放送記録公開法

 

テレビやラジオの放送は一過性の垂れ流しで、一度放送してしまうと、検証したいと思っても自由にできない仕組みになっている。この点、新聞、雑誌は、国会図書館に保存され、後日、検証、分析ができるのと大いに異なっている。

 

フランスでは1992年に放送内容の記録と保管が法制化され、国立視聴覚研究所(INA)に国内の120のテレビ局、20のラジオ局の放送が記録・保存され、誰でも視聴できるようになっている。

こうした制度を導入することに、放送界は「言論の自由」を奪うと称して、反対してきたが、言論の自由といっても、事実に反する言論やあるイデオロギーの色眼鏡を通した不公正な言論、印象操作を狙いとする言論まで、自由に垂れ流していいというわけではない。

 

自らの言論が、公正で公平で正確であると自負するなら、第三者の検証を待つことに何のためらいもないはずである。

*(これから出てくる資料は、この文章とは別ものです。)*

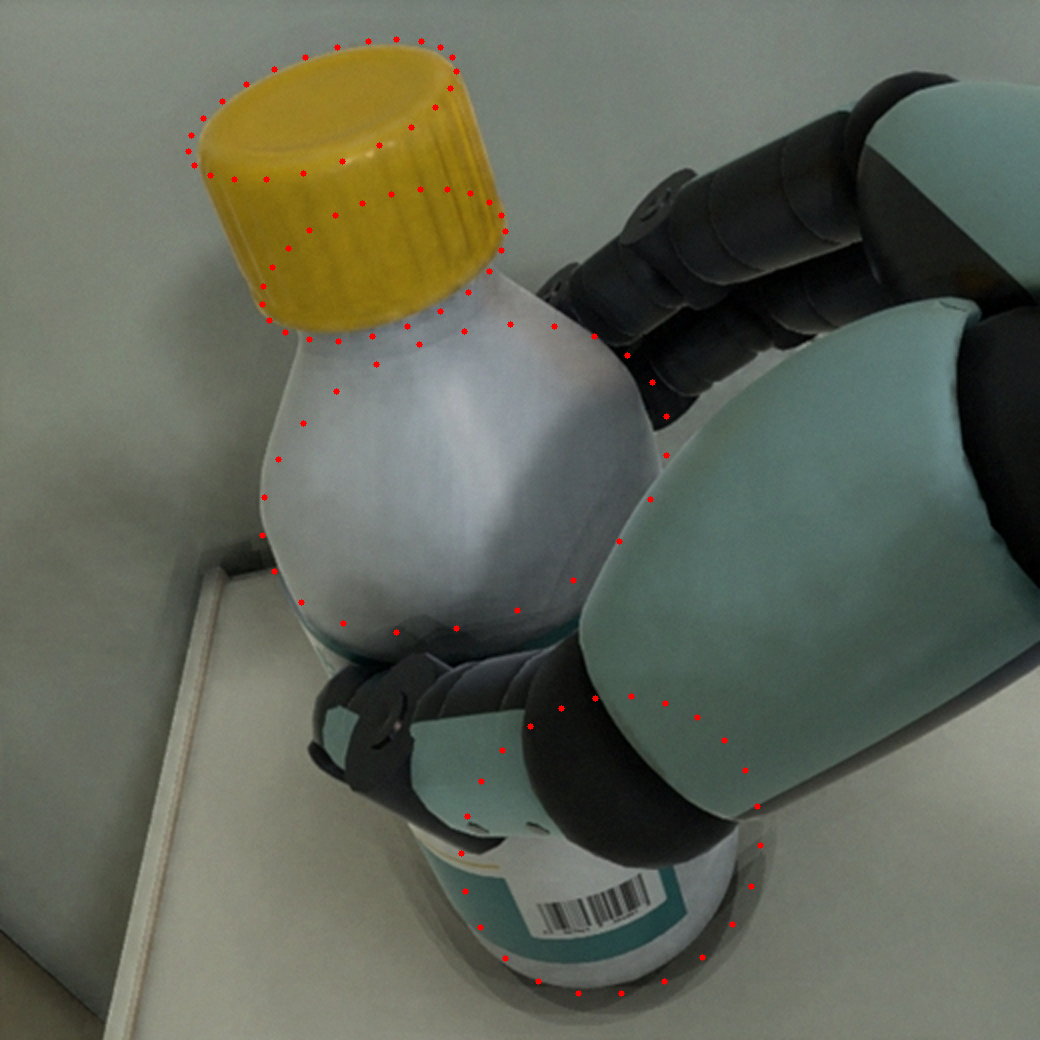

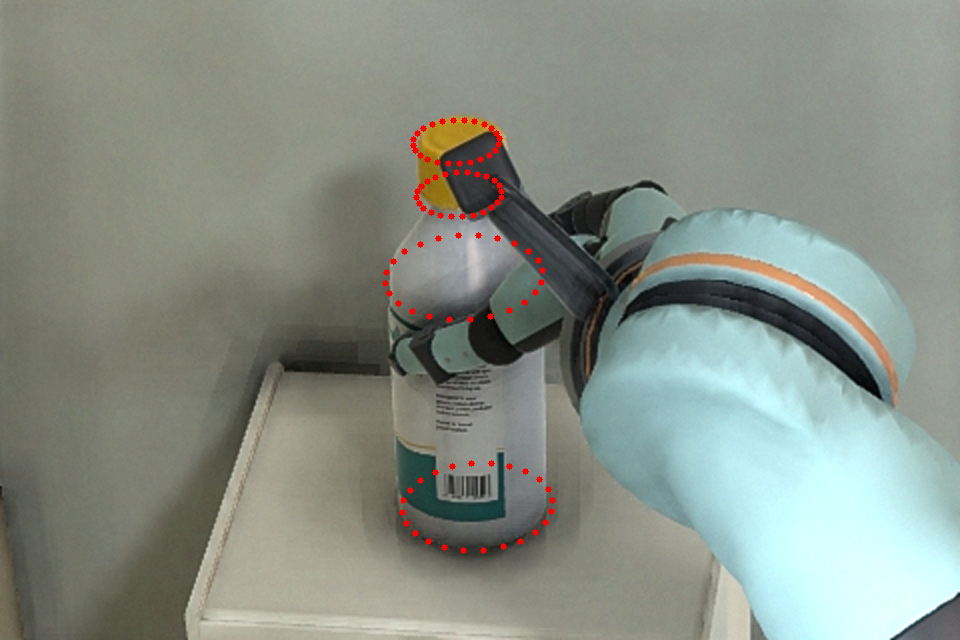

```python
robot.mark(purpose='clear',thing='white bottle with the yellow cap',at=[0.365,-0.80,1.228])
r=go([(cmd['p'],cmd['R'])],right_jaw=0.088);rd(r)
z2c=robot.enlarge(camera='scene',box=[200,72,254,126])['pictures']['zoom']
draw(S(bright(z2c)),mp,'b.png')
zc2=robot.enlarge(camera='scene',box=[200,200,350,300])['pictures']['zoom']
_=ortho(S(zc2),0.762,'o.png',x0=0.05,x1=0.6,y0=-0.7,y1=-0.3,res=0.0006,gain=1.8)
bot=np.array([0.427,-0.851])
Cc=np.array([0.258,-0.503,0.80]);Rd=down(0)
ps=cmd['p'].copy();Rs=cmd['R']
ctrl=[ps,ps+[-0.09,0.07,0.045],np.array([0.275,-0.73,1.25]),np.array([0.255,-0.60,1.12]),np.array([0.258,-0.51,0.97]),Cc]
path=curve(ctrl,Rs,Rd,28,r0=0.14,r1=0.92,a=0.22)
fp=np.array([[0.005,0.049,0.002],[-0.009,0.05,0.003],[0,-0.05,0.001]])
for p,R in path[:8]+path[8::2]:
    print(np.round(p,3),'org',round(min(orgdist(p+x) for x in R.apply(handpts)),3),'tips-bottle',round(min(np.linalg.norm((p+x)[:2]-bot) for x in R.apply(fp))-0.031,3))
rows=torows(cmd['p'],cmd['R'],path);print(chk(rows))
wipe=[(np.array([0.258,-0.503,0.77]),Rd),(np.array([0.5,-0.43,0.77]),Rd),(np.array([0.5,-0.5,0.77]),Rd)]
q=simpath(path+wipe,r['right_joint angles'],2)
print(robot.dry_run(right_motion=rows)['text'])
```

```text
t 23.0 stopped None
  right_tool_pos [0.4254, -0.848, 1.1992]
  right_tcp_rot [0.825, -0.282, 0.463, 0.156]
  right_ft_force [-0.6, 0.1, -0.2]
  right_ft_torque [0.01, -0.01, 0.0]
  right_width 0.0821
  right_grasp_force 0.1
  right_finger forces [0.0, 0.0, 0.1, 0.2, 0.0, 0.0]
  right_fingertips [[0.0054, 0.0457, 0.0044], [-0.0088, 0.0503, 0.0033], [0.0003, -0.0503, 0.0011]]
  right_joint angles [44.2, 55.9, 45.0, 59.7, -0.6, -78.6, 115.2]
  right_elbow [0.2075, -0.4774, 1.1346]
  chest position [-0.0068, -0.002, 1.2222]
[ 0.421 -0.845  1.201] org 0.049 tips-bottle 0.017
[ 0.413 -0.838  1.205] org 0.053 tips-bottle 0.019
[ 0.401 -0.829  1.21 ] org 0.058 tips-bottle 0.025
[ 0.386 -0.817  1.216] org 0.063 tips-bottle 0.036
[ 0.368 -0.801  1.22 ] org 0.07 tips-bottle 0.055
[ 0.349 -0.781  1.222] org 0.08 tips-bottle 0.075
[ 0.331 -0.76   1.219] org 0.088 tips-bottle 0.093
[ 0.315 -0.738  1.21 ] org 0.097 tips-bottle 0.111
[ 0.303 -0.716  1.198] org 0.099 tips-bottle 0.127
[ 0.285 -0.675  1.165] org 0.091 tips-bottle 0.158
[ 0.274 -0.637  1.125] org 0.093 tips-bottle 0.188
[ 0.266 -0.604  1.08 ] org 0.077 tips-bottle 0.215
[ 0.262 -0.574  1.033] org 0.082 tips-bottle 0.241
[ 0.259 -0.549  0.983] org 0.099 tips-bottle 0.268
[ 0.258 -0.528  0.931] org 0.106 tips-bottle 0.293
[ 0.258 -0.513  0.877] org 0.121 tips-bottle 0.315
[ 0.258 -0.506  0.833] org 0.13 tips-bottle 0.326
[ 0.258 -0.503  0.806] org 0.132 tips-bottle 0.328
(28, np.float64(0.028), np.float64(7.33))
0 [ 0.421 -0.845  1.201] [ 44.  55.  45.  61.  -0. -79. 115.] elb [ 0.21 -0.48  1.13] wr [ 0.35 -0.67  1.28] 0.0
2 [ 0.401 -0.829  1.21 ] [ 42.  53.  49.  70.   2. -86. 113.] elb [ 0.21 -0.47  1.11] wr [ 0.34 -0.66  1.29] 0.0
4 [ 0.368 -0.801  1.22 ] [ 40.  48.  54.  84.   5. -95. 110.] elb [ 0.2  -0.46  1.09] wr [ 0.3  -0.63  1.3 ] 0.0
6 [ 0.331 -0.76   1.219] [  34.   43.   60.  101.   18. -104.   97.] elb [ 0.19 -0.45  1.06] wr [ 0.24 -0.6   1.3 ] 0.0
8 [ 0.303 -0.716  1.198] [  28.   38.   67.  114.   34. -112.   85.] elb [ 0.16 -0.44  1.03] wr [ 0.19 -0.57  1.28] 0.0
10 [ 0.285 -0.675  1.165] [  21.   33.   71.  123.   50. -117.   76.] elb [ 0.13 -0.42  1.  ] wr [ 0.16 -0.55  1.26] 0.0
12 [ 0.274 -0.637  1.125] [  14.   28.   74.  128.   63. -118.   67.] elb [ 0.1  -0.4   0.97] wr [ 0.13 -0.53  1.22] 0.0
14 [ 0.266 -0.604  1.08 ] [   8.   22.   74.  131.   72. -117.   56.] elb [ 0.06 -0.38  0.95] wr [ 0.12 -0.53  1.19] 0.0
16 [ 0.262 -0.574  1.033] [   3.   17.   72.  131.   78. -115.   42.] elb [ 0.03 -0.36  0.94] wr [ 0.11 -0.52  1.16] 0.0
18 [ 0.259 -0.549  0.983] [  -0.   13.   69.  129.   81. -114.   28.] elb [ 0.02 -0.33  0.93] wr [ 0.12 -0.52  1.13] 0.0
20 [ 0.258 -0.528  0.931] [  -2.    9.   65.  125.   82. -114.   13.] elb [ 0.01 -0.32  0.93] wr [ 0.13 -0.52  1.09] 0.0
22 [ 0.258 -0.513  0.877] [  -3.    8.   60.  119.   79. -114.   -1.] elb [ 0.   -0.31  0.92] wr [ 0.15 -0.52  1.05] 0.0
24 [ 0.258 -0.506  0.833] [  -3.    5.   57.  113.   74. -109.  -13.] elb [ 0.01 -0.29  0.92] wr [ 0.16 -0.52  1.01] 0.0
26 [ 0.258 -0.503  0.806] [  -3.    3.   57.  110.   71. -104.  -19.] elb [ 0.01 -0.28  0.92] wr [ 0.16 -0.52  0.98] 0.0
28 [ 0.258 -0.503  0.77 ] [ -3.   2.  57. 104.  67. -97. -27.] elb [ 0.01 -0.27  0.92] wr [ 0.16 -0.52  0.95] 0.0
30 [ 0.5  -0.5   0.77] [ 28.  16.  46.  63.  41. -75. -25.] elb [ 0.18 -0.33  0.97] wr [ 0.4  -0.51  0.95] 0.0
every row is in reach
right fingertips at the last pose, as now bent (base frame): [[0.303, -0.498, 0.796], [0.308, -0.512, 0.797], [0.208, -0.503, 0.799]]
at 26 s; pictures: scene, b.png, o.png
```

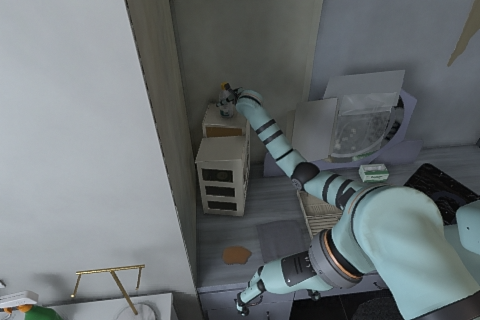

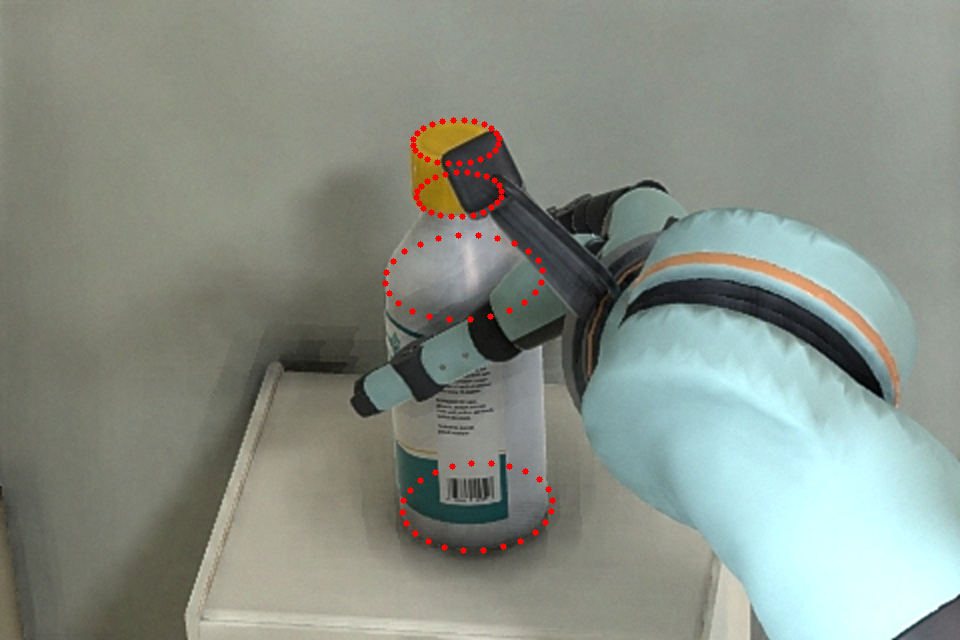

放送界が、放送内容の記録と保管の法制化に反対するのは、筋が通らない。情報の公開と検証の可能性は、民主制の骨幹なのである。

 

野田聖子議員らは、放送アーカイブ法を提案してきたが、それには次のような骨子を盛り込む必要があろう。

① テレビ、ラジオ局は、そのすべての放送内容(広告を含む)を記録し、その複写を国会図書館に送付しなければならない。

② 国会図書館は、放送内容を整理し、これを求めに応じ自由に閲覧し、複写することができるようにしなければならない。

③ 保存期間は、テレビ、ラジオ局にあっては、10年間、国会図書館にあっては永久保存とする。

④ 所要の罰則を設ける。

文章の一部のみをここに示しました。